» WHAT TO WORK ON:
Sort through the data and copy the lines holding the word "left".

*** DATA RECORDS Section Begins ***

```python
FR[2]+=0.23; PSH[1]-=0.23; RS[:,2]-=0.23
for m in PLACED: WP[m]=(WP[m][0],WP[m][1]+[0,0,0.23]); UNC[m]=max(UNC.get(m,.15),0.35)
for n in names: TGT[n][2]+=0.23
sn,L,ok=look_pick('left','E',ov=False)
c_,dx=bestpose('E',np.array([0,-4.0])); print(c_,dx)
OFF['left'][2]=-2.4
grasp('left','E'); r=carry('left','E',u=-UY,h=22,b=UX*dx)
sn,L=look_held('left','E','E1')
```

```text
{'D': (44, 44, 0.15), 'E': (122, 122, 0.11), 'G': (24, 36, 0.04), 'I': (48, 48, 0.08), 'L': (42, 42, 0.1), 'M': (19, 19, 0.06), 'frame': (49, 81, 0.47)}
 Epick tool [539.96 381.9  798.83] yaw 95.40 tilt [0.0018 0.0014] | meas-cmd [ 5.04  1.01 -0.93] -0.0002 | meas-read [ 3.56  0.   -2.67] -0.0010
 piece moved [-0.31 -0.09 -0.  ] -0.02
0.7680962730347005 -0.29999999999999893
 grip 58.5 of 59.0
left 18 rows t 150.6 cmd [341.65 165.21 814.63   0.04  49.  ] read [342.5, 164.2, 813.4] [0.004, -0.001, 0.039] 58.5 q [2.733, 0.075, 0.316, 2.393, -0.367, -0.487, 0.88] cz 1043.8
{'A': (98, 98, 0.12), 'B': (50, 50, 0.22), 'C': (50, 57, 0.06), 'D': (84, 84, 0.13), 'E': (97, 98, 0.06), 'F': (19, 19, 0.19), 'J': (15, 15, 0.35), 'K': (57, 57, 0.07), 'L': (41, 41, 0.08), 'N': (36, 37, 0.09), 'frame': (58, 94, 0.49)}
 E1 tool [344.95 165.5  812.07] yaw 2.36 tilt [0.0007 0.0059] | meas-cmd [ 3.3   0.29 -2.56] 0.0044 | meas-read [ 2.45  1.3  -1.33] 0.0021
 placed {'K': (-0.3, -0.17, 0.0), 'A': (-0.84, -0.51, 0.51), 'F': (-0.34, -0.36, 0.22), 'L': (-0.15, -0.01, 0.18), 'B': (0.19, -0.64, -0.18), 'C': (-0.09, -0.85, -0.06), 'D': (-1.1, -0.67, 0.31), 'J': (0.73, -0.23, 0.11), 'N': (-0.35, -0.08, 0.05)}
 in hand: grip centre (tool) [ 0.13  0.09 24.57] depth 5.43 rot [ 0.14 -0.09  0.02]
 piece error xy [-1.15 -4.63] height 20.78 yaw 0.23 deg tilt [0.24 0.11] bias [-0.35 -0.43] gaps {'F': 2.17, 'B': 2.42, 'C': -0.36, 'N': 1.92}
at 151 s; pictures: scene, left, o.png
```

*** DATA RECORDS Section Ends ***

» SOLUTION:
sn,L,ok=look_pick('left','E',ov=False)
OFF['left'][2]=-2.4
grasp('left','E'); r=carry('left','E',u=-UY,h=22,b=UX*dx)
sn,L=look_held('left','E','E1')
left 18 rows t 150.6 cmd [341.65 165.21 814.63   0.04  49.  ] read [342.5, 164.2, 813.4] [0.004, -0.001, 0.039] 58.5 q [2.733, 0.075, 0.316, 2.393, -0.367, -0.487, 0.88] cz 1043.8
at 151 s; pictures: scene, left, o.png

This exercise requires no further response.